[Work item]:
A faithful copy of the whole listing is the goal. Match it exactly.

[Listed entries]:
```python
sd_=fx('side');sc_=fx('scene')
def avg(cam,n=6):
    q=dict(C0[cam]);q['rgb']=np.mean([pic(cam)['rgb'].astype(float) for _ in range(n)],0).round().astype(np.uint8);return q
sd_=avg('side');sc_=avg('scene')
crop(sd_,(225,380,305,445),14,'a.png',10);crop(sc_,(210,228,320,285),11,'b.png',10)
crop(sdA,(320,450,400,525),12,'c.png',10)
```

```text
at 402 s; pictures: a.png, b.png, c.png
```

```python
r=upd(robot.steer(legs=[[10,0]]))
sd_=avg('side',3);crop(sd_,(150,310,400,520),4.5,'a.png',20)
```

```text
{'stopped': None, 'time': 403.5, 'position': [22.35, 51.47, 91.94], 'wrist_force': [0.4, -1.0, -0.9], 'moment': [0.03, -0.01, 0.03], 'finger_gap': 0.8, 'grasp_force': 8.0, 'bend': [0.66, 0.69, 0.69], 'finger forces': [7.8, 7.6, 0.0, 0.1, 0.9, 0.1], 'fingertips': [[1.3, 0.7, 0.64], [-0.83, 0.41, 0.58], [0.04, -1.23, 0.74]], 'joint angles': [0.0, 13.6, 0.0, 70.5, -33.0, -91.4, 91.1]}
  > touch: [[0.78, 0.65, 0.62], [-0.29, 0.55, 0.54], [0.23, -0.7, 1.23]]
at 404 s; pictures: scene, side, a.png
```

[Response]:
```python
sd_=fx('side');sc_=fx('scene')
def avg(cam,n=6):
    q=dict(C0[cam]);q['rgb']=np.mean([pic(cam)['rgb'].astype(float) for _ in range(n)],0).round().astype(np.uint8);return q
sd_=avg('side');sc_=avg('scene')
crop(sd_,(225,380,305,445),14,'a.png',10);crop(sc_,(210,228,320,285),11,'b.png',10)
crop(sdA,(320,450,400,525),12,'c.png',10)
```

```text
at 402 s; pictures: a.png, b.png, c.png
```

```python
r=upd(robot.steer(legs=[[10,0]]))
sd_=avg('side',3);crop(sd_,(150,310,400,520),4.5,'a.png',20)
```

```text
{'stopped': None, 'time': 403.5, 'position': [22.35, 51.47, 91.94], 'wrist_force': [0.4, -1.0, -0.9], 'moment': [0.03, -0.01, 0.03], 'finger_gap': 0.8, 'grasp_force': 8.0, 'bend': [0.66, 0.69, 0.69], 'finger forces': [7.8, 7.6, 0.0, 0.1, 0.9, 0.1], 'fingertips': [[1.3, 0.7, 0.64], [-0.83, 0.41, 0.58], [0.04, -1.23, 0.74]], 'joint angles': [0.0, 13.6, 0.0, 70.5, -33.0, -91.4, 91.1]}
  > touch: [[0.78, 0.65, 0.62], [-0.29, 0.55, 0.54], [0.23, -0.7, 1.23]]
at 404 s; pictures: scene, side, a.png
```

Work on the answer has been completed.